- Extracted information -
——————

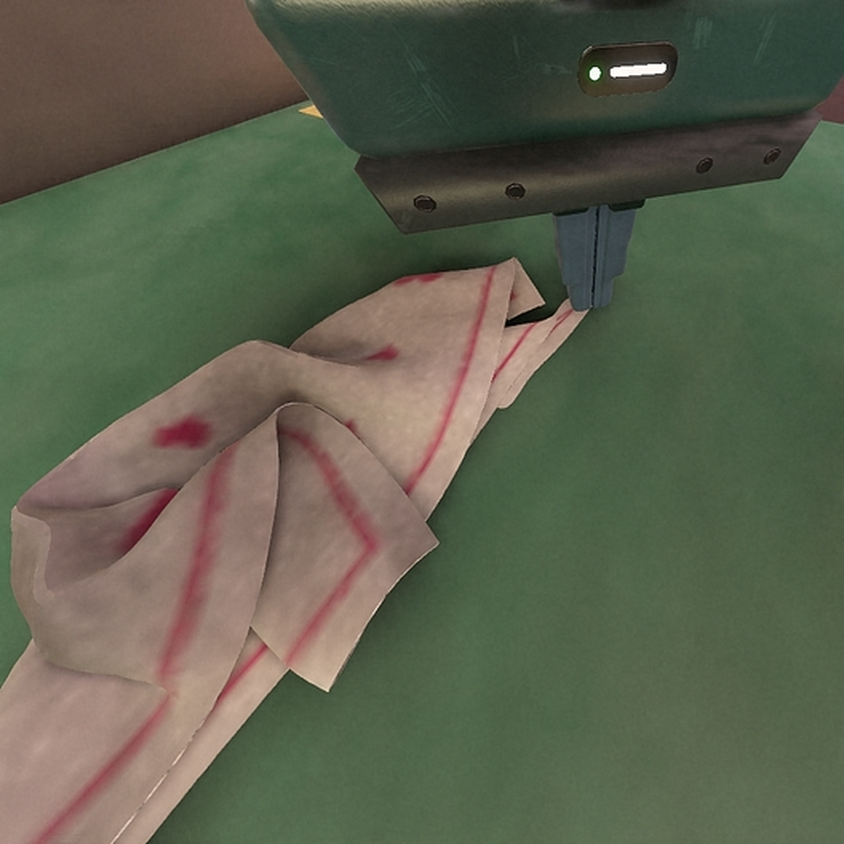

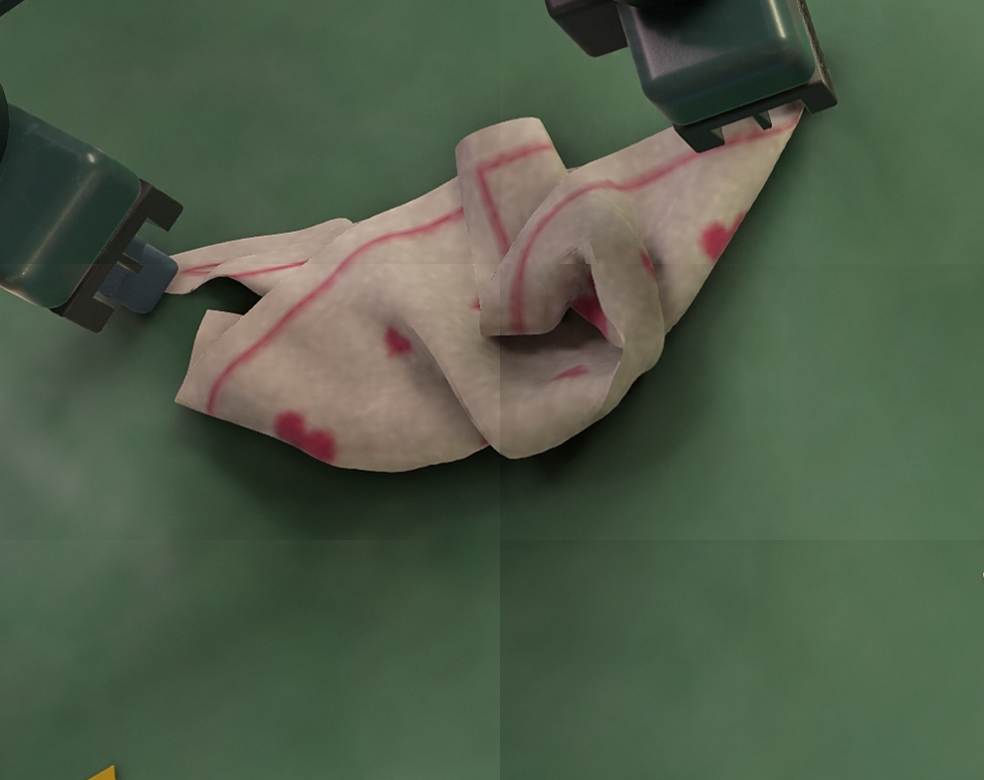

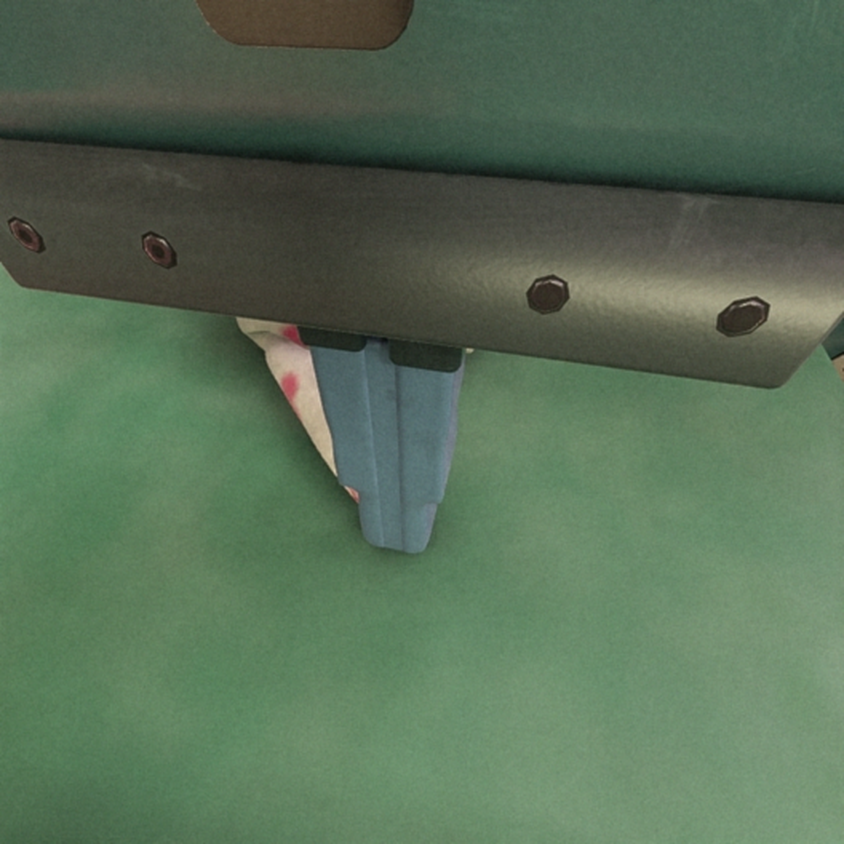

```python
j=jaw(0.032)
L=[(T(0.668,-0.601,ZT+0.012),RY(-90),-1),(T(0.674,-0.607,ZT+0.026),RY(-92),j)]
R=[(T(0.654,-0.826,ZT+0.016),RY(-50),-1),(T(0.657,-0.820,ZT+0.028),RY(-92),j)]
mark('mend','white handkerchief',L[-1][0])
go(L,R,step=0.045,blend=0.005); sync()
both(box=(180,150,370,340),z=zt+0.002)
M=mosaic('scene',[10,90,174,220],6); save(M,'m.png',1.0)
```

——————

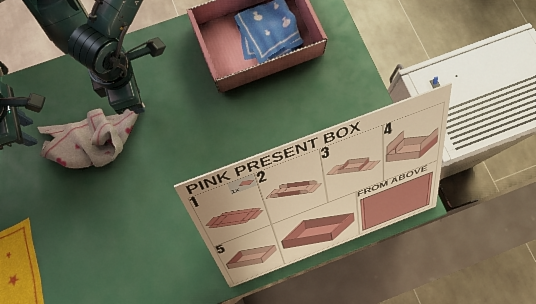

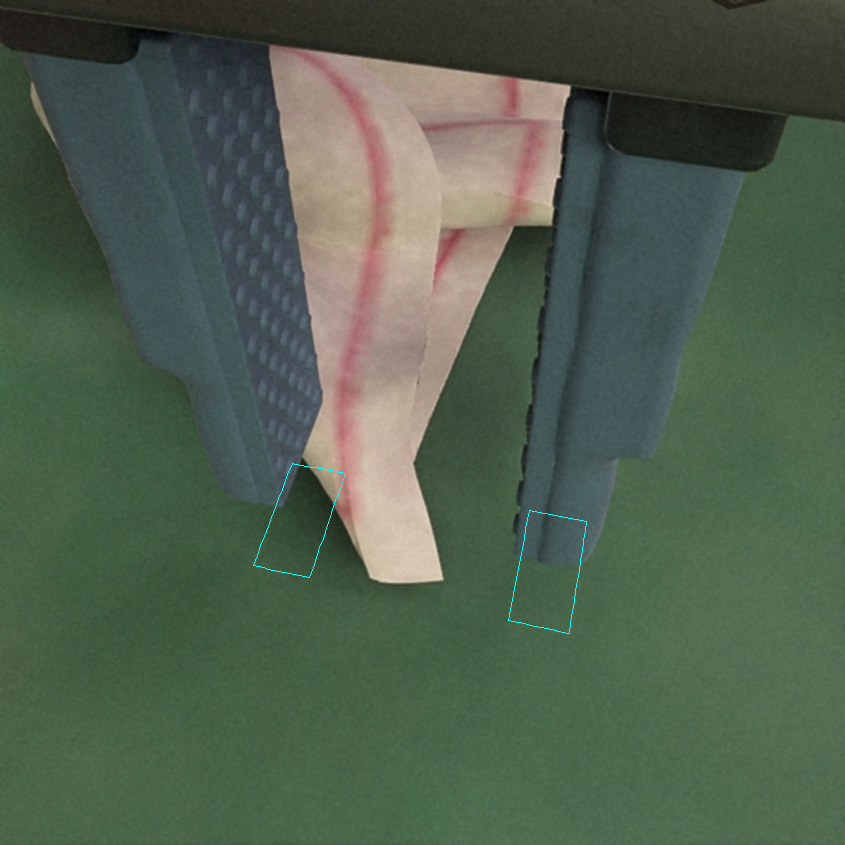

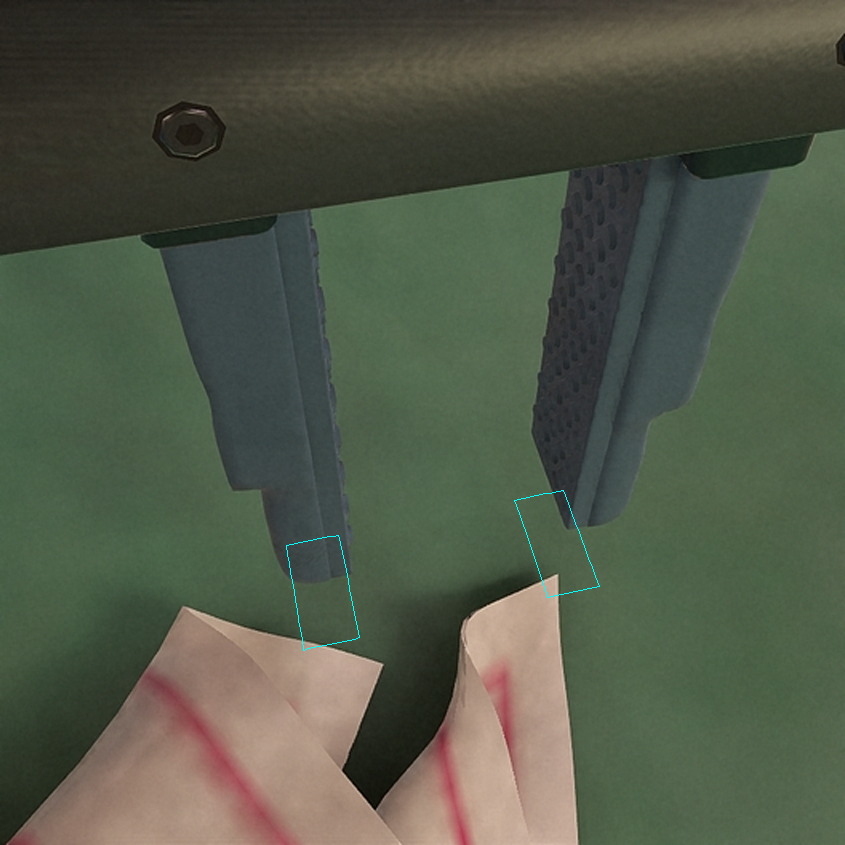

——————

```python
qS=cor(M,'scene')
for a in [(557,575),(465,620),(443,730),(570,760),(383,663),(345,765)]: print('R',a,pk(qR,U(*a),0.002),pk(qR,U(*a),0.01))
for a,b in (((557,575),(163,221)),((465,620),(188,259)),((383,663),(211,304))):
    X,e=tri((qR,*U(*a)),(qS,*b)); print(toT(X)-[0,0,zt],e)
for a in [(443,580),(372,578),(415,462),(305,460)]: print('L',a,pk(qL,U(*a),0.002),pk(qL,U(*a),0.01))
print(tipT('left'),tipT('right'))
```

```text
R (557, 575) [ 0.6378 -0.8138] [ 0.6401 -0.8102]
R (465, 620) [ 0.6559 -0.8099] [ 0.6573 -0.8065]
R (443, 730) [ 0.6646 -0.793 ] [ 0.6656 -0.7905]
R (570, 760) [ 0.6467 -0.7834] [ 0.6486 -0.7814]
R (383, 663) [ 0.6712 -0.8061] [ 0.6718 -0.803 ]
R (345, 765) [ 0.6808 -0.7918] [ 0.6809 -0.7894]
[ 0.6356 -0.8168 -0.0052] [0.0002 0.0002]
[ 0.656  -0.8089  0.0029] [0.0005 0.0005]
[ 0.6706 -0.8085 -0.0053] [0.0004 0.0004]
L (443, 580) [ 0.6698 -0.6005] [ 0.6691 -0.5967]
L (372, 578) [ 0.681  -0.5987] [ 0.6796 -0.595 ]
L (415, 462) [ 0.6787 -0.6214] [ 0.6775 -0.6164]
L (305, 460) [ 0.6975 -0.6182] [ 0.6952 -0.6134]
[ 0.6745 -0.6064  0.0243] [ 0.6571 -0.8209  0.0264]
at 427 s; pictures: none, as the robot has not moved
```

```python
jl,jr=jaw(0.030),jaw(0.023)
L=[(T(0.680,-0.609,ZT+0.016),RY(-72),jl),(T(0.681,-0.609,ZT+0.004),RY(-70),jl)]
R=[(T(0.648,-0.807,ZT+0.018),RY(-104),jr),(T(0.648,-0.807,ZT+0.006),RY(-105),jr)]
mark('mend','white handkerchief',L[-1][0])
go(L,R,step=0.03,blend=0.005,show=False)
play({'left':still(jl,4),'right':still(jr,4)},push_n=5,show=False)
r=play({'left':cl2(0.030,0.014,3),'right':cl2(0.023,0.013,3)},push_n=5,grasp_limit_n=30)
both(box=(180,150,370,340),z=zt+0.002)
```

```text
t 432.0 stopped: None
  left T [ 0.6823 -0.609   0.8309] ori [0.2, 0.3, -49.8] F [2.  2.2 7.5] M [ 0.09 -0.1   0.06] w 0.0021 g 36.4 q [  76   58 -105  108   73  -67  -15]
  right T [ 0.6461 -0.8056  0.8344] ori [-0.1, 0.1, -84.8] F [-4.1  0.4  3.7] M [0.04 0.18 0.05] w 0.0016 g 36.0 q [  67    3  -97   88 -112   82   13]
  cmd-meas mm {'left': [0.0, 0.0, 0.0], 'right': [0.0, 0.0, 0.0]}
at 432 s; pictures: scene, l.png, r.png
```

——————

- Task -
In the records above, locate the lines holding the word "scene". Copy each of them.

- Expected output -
M=mosaic('scene',[10,90,174,220],6); save(M,'m.png',1.0)
qS=cor(M,'scene')
at 432 s; pictures: scene, l.png, r.png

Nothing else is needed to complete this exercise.